I still have to say goodbye to Lizzie. I'm not quite that unfeeling. She has been kind to me, and I can't disappear on her. I don't like that. The knowledge that I can always disappear has been my security blanket for a long time. Now I can't. She greets me with a smile that splits her face in two and I let her hug me.
"I'm um...going to be leaving today. I've found a place to stay." I've stopped pretending I'm on holiday. She knows, and I don't want to insult her intelligence.
"That's good. Really good."
"Where are you going, after this?"
"Home. This is the last place on my list. Obviously. She's going home, to people who love her. The jealousy is so strong it's a struggle to keep smiling. I know it's pointless and I know she doesn't deserve it. But being able to go home.
"I'll miss you." This is a stupid time to get emotional.
"You do realise the internet exists, right?" My laugh is almost hysterical. God, I was being stupid. The internet exists.
"Are you saying you want my phone number?" There, that's good. Now I look less like an idiot.
"In a roundabout sort of way, yeah." I pick at my nailbeds and try to look relaxed.

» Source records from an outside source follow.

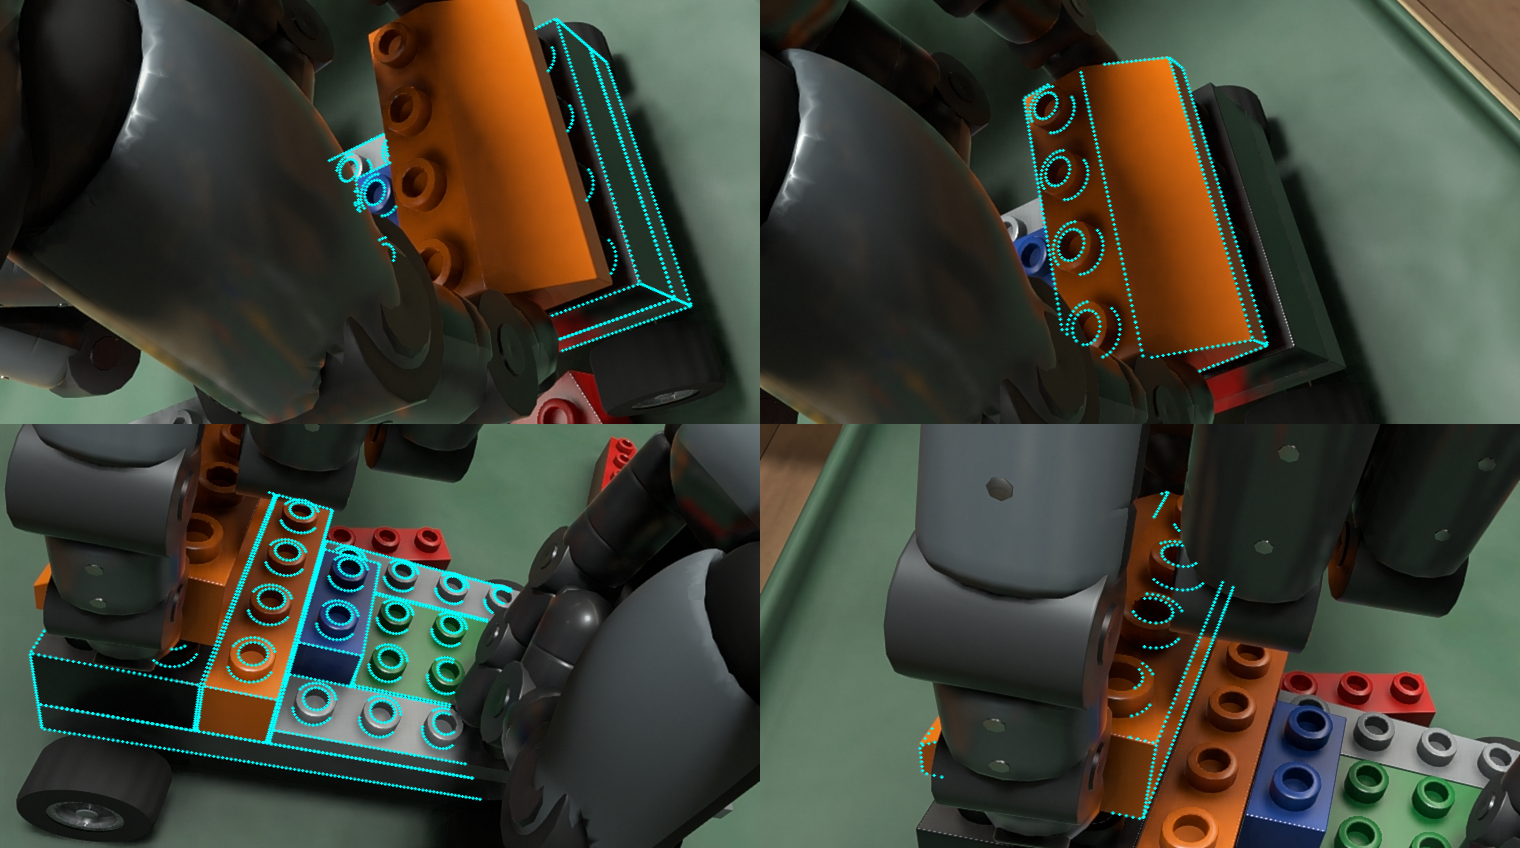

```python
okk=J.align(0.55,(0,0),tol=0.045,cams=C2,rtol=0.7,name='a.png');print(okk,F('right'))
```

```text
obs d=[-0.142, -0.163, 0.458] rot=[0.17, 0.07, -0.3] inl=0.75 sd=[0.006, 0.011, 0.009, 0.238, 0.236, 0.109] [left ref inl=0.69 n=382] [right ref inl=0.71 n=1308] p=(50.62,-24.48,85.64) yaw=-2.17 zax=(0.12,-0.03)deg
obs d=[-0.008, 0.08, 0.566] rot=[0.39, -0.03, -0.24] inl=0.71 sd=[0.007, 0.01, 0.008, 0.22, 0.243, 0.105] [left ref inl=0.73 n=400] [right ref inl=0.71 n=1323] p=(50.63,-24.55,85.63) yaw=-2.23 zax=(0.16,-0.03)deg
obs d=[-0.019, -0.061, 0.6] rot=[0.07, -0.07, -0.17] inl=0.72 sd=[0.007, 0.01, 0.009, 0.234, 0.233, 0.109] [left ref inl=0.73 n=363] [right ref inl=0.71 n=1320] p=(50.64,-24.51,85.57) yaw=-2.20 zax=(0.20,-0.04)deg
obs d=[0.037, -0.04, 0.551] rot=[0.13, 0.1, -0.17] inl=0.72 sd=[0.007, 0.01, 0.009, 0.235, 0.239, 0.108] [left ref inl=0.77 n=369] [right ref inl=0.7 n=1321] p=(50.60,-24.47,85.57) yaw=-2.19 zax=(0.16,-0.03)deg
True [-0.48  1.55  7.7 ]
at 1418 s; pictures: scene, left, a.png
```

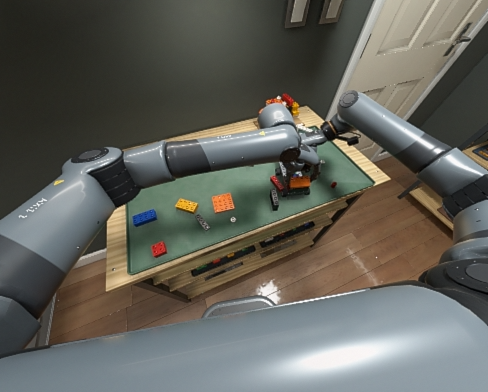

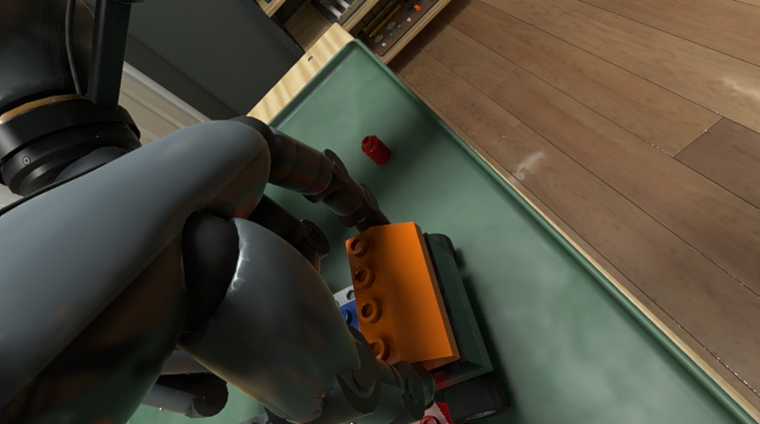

"It'll be better if you write down yours for me. I won't keep this phone forever. I promise I'm not an international drug lord." She laughs quietly, and writes down her number on a post-it. On one of the scented post-its she has been carrying around. I fold it and put it in my bag.
"I hope things work out for you. And if it doesn't, you can call me." Of course she knows what to say. And I think she means it.
"Bye. Um...same here." Great speech, Max, very articulate. At least I said goodbye, properly. I didn't disappear.

In the weird attic room, I've developed a kind of life. A life that isn't all about survival. I practice in the mornings, help in the bookshop in the afternoons, run most evenings. I babysit and do odd jobs. I learn to boil water and make pretty coloured lights. Party tricks. Things that are unnecessary but fun. My water spells are getting better. The trick is not forcing it. I text Lizzie sometimes, who is always brimming with excitement at something. She sends lots of pictures of equally happy looking people. Daphne is going to have to go on a diet soon with all the treats she's getting. It's a life, a life that isn't precariously balanced. I have people who care about me and a place to stay and less fear of burning everything down and a grumpy pet mouse. It feels okay.